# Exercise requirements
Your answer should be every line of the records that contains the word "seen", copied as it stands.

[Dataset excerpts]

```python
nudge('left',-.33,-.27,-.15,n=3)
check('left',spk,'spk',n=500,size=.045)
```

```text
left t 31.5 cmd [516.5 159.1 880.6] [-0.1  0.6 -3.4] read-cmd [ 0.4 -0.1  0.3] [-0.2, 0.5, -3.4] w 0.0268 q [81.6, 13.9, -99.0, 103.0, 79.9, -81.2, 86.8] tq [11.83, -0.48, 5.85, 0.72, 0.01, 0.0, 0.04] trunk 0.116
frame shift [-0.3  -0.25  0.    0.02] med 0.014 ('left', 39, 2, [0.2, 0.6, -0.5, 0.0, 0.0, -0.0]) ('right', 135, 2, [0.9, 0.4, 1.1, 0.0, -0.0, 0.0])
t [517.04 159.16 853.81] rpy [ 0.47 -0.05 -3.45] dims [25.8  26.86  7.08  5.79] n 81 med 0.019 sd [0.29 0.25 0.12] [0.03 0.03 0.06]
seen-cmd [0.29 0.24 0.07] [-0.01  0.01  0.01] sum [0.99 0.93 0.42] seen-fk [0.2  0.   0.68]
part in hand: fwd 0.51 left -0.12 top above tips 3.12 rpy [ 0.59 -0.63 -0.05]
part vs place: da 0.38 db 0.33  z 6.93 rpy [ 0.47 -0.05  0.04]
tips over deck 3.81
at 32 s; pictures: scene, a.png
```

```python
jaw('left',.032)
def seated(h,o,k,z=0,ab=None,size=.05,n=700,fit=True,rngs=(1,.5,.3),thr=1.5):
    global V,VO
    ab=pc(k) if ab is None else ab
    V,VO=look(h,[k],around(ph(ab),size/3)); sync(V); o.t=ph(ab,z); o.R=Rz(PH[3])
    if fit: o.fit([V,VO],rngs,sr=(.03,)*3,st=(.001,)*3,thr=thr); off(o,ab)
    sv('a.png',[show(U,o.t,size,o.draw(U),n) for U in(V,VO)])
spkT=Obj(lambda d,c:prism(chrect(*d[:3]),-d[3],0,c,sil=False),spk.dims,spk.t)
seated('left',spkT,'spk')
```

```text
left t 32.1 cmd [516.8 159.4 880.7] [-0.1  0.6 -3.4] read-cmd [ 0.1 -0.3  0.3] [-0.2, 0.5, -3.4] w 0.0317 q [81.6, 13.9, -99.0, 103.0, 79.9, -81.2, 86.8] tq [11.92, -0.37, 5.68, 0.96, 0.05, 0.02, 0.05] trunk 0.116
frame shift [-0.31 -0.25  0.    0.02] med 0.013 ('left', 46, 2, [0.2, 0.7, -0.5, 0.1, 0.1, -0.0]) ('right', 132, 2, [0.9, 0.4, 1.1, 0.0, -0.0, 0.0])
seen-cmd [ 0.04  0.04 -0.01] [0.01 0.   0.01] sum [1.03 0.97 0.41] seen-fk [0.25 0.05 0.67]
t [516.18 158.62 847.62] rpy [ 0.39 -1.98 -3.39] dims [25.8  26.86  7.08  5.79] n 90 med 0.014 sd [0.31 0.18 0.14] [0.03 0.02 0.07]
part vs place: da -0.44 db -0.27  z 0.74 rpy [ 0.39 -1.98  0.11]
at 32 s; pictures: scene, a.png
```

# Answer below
seen-cmd [0.29 0.24 0.07] [-0.01  0.01  0.01] sum [0.99 0.93 0.42] seen-fk [0.2  0.   0.68]
seen-cmd [ 0.04  0.04 -0.01] [0.01 0.   0.01] sum [1.03 0.97 0.41] seen-fk [0.25 0.05 0.67]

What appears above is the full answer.